Wednesday, November 01, 2006

Poor Health for the Poor Living in Affluent Neighborhoods

In a provocative new study by Stanford University School of Medicine researchers, low-income people who were living in higher-income neighborhoods died at substantially higher rates than the poor who were living among the poor.

Mining data from a heart disease study that began in 1979, the researchers discovered that low-income women living in higher-income neighborhoods had a 70 percent higher risk of death during the study period than their wealthier neighbors. The risk profile was similar among men.

Researchers can only speculate why.

One theory is primarily economic. "They may have a home right next to a health clinic, a pharmacy or a private gym, but proximity does not mean access,'' said Winkleby. Instead of enjoying a movie or a game of racket ball after work, the poor person living in the wealthy neighborhood might be working her second shift just to keep up with the rent.

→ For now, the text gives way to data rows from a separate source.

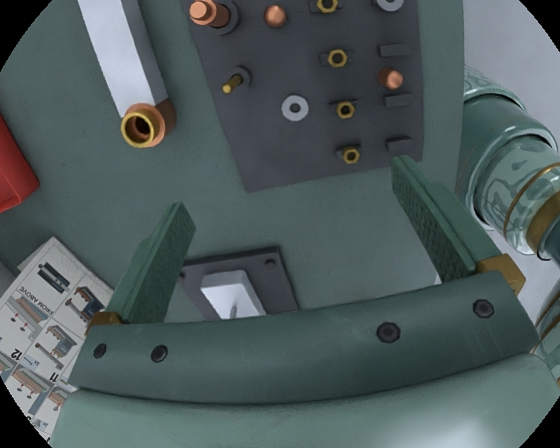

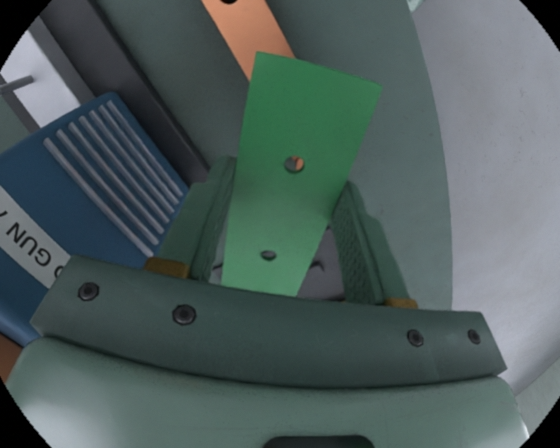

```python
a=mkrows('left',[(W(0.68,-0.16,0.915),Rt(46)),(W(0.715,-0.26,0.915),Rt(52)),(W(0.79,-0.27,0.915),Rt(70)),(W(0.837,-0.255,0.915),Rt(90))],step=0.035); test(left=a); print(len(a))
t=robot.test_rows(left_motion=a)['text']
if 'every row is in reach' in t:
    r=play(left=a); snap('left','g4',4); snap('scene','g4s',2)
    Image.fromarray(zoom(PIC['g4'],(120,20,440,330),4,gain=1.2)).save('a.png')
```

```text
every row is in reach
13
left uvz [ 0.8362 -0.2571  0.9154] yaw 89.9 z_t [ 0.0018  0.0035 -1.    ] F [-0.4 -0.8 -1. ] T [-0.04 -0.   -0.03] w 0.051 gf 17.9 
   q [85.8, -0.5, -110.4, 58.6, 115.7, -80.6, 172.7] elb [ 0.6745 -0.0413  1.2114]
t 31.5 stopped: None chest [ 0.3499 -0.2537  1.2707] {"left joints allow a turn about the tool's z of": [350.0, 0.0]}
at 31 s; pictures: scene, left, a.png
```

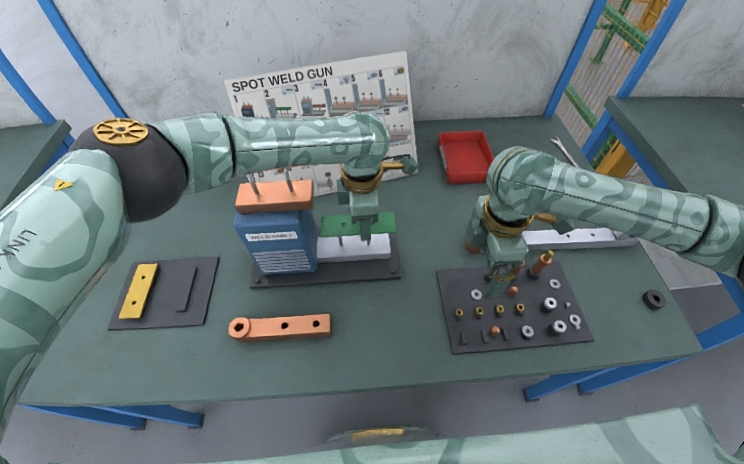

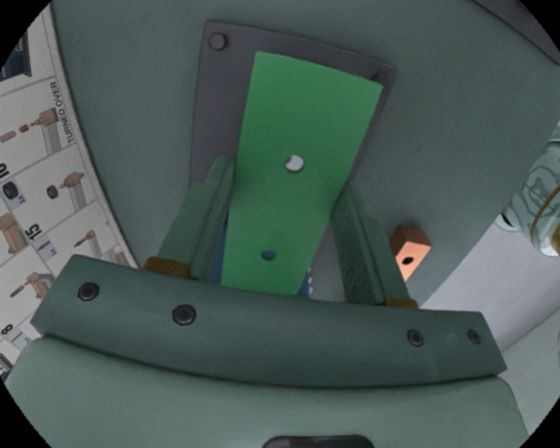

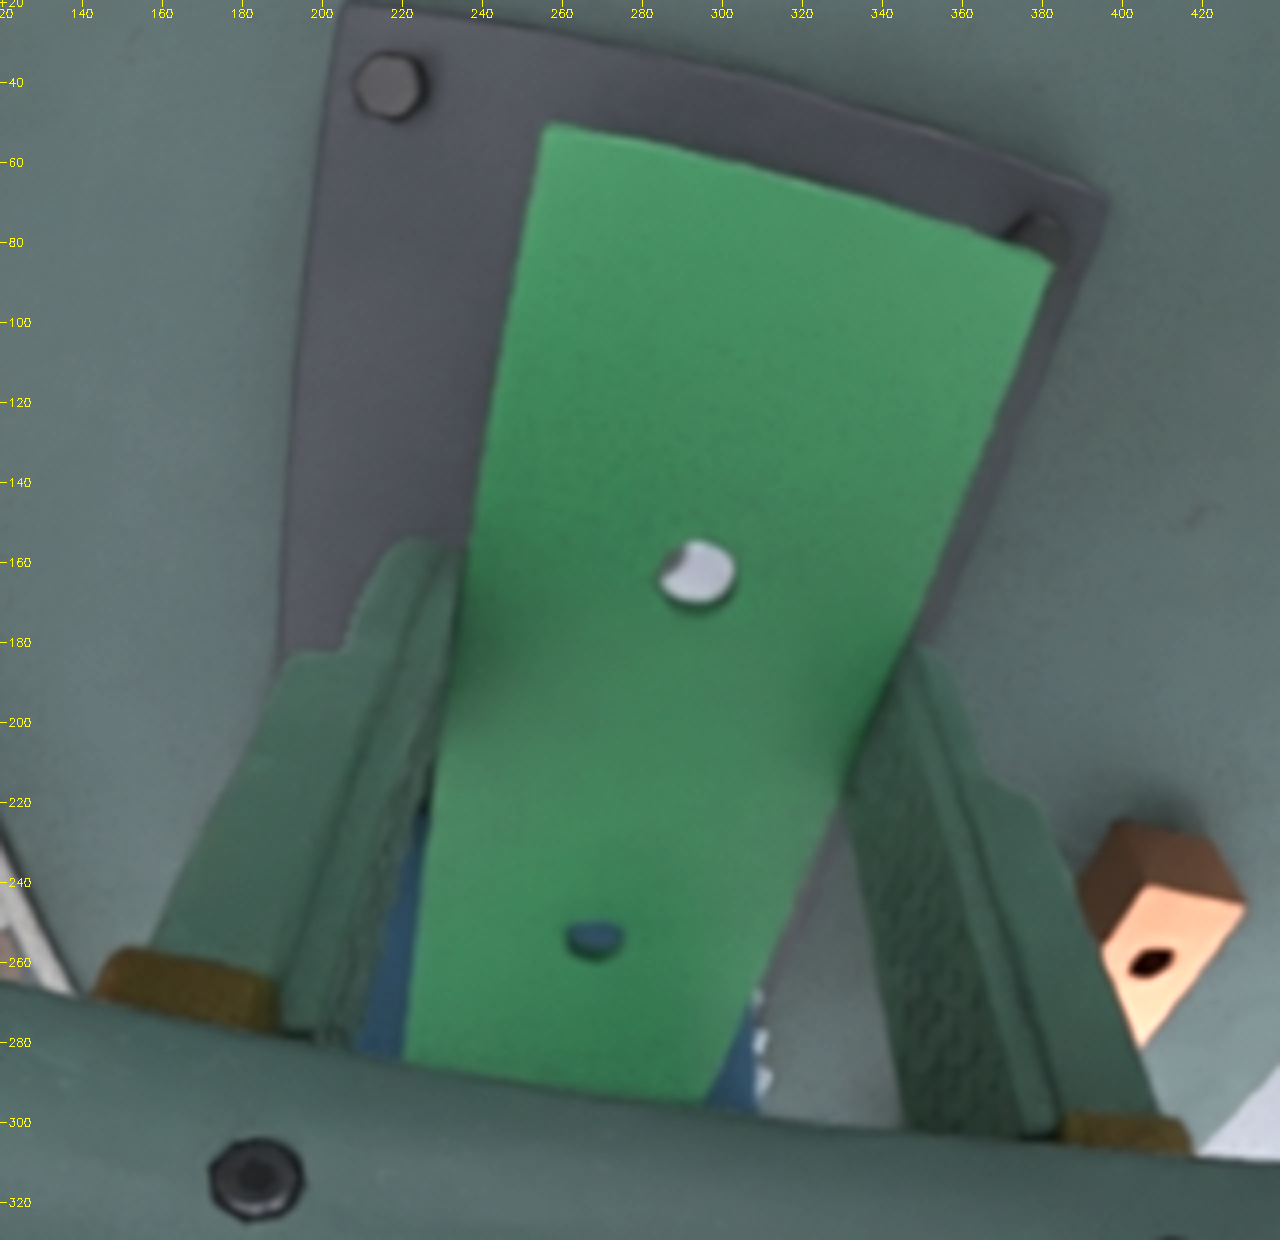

Another theory reaches for a sociological explanation -- that people who feel isolated or out-of-place tend to have poorer health than those who feel part of a community, no matter what their economic status. Loneliness can be a killer.
Very interesting. I had thought that it would be better to try and get rid of concentrated pockets of poverty, to spread the poor out so no area had too high of a concentration. But with data like this, I will have to revisit that idea.

Of course, my belief might still be valid about extreme poverty like inner cities.
Winkleby cautioned that her study did not explore health disparities among people or neighborhoods representing extreme poverty or wealth. Instead, the study looked at people with median incomes as low as $18,300 to as high as $46,900.
via SF Gate


crush41 said...

Relative wealth is crucial, second only to health in terms of self-reported happiness (and presumably physical health as well!). Yet more circumstantial evidence.

We need more professionals and fewer menials. We need wealthier people to have more children and poorer people to have fewer. These are both key to closing the wealth gap. Our current immigration policies and AA policies do the opposite.

Fat Knowledge said...


You wouldn't happen to have a source easily available for the link between relative wealth, health and happiness, would you?

I would be interested to see a study of Mexican immigrants and how their health compares to similar people who staid home. This study suggests that those that stay home would have better health. If that were true, you might be able to convince a globalist like me that immigration isn't always a good thing.

As for poorer people having fewer children, I wonder if that is looking at it backwards. That people become poor because they have children. I would guess that there are very few poor people that have no children or waited until 30 to have children.